Livingstone vivió poco más de un año después de la partida de Stanley. En la mañana del primero de mayo de 1873 sus siervos Africanos lo encontraron muerto, de rodillas junto a su catre. Ellos amaban al anciano y su mayor tributo fue entregar su cuerpo y sus documentos personales a los que fueran sus socios en la costa. Después de enterrar su corazón debajo de un árbol en Mpundu, el cuerpo fue disecado al sol hasta momificarlo. Luego lo transportaron por tierra por más de 2.300 Km hasta la costa.

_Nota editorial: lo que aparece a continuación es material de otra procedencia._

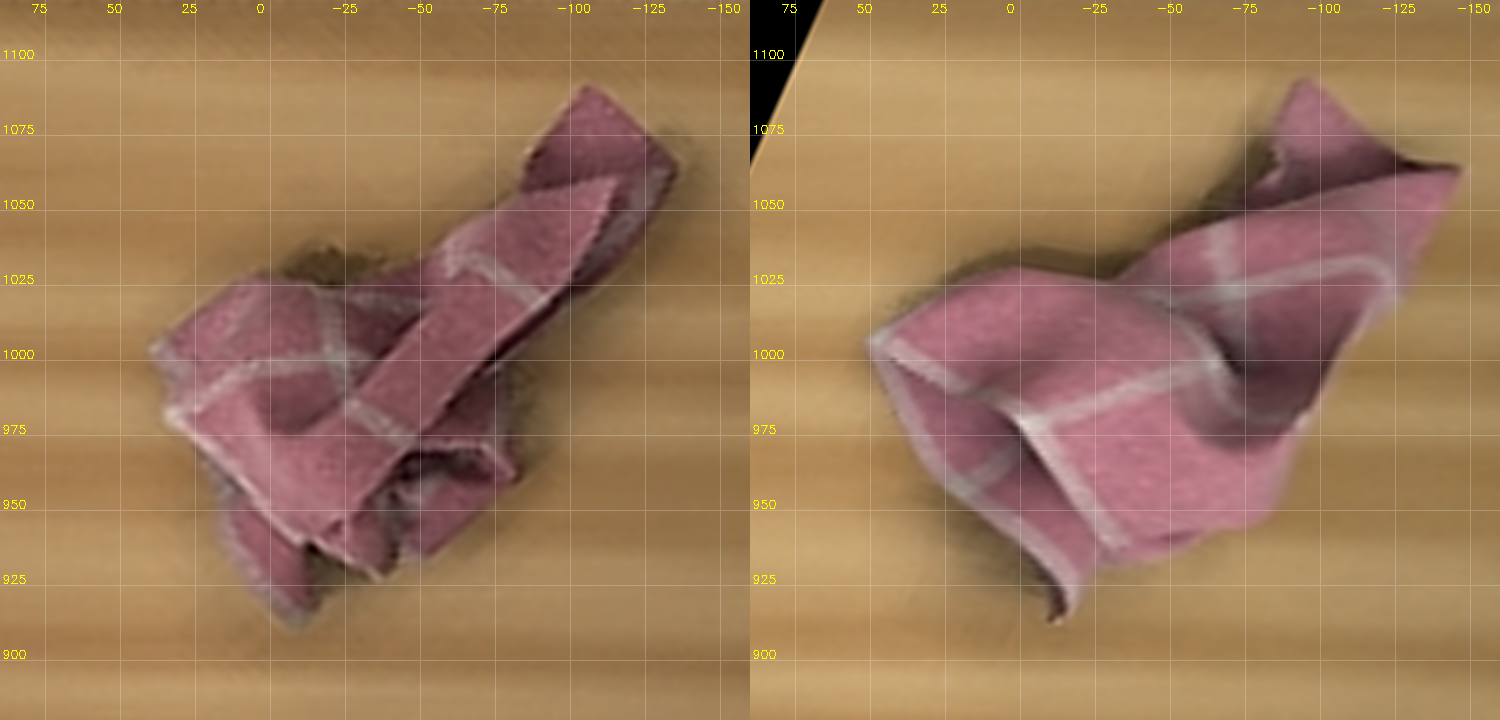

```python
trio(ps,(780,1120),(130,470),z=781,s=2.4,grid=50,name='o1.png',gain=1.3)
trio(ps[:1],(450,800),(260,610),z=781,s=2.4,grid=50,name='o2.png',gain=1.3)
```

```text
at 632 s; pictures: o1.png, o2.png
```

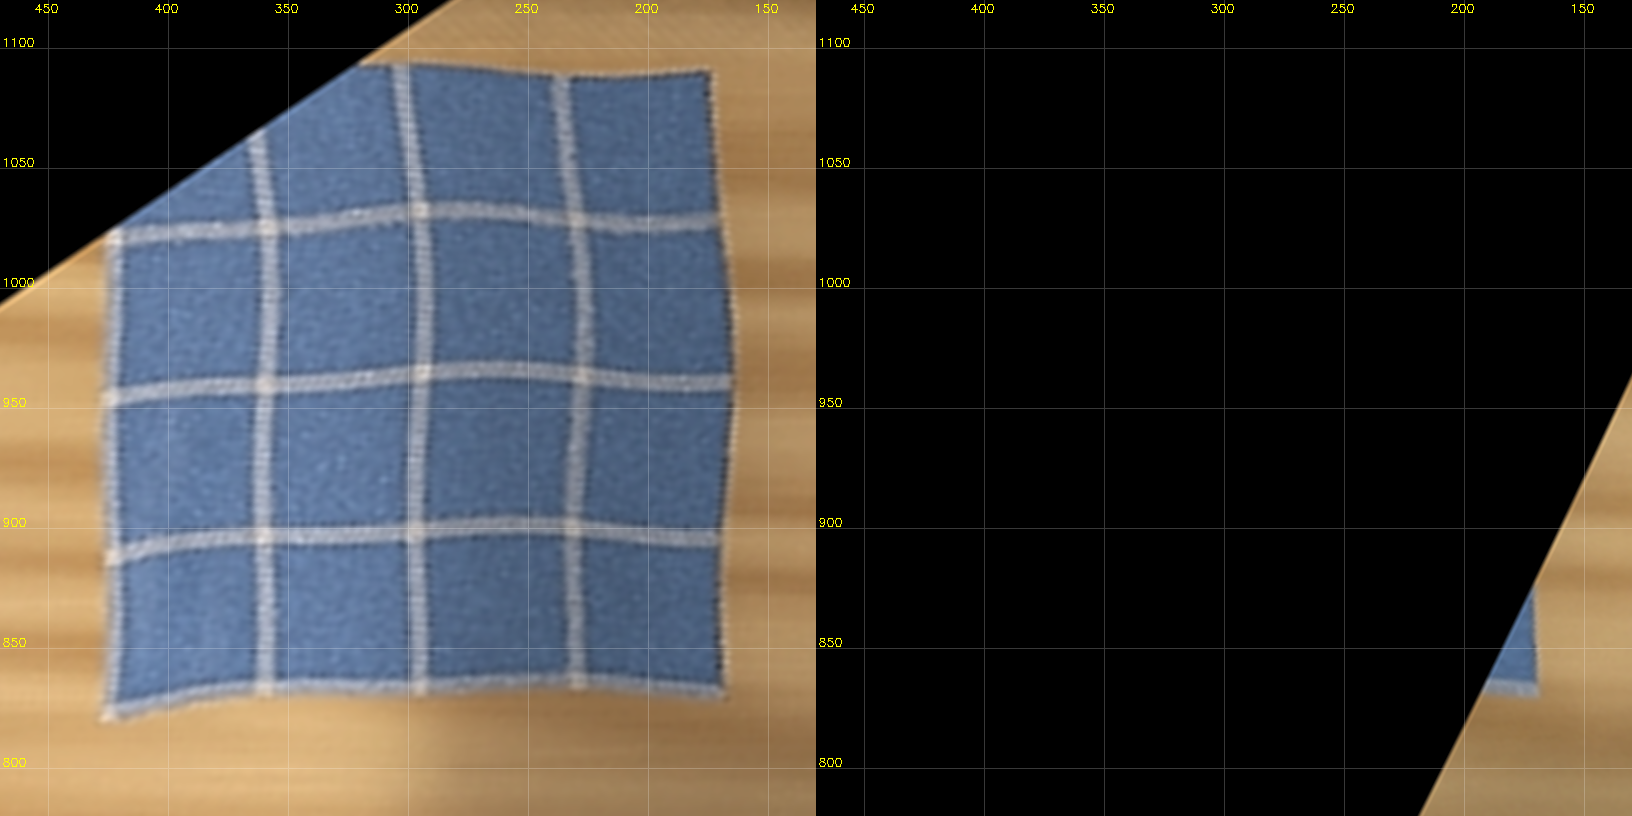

En Inglaterra se le dio sepultura oficial a Livingstone en la abadía de Westminster en una ceremonia a la cual asistieron dignatarios de todo el país. Fue un día de luto para sus hijos, quienes fueron a despedir al padre que en realidad no habían conocido bien; pero fue una hora muy triste también para Roberto Moffat, ahora un anciano de setenta y ocho años, quien caminó lentamente frente al féretro del hombre que varias décadas antes, en la misma ciudad, había recibido la visión de “un millar de aldeas a las que no ha ido ningún misionero”.